Make the base. Cook your rice or quinoa according to package directions. Fluff and keep warm.
For extra flavor, add a pinch of salt and a squeeze of lime at the end.
Prep the sauce. In a small bowl, whisk soy sauce, honey, sriracha, rice vinegar, garlic, ginger, and red pepper flakes (if using). Taste and adjust heat or sweetness. Set aside.
Season the chicken. Pat the chicken dry.
Season lightly with salt and pepper. Dry chicken browns better and stays juicy.
Sear the chicken. Heat oil in a large skillet over medium-high. Add chicken in a single layer and cook 4–6 minutes, stirring once or twice, until browned and just cooked through.
Add the sauce. Reduce heat to medium.
Pour the sauce into the skillet and toss to coat. Simmer 1–2 minutes until it starts to thicken. If you want it thicker, stir in the cornstarch slurry and simmer another minute until glossy.

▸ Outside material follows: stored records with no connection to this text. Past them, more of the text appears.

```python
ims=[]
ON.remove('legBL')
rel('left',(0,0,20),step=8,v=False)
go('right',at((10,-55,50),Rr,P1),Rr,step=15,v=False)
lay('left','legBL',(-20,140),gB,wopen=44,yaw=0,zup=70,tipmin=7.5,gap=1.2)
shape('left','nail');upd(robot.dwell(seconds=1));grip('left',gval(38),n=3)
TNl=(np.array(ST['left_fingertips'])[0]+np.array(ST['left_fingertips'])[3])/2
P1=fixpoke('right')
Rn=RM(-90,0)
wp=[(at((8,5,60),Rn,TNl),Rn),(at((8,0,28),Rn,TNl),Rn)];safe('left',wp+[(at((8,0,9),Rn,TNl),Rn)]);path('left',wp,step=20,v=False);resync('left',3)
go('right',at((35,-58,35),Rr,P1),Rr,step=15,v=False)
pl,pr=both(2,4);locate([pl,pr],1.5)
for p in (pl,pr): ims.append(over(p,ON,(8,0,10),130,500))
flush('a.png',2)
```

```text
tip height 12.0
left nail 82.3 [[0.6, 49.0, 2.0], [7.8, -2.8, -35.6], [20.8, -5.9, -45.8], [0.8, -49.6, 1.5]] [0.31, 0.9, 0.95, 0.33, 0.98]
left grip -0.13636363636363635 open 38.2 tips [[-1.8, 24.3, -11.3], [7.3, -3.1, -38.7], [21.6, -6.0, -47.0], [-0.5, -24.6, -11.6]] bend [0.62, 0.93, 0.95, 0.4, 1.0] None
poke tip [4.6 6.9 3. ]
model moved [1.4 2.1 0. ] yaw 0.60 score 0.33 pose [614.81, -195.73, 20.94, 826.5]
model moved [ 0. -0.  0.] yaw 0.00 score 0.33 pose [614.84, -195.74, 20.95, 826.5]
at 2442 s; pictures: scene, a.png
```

Prep the veggies. While the chicken cooks, slice the cucumbers and bell peppers, shred the cabbage, and steam or roast the broccoli.
Keep veggies crisp for contrast.
Assemble the bowls. Add a scoop of rice or quinoa to each bowl. Top with honey sriracha chicken and spoon over extra sauce. Add cabbage, cucumber, bell pepper, and broccoli around the sides.
Finish with toppings. Sprinkle with green onions, cilantro, and sesame seeds or peanuts.
Serve with lime wedges for a fresh squeeze on top.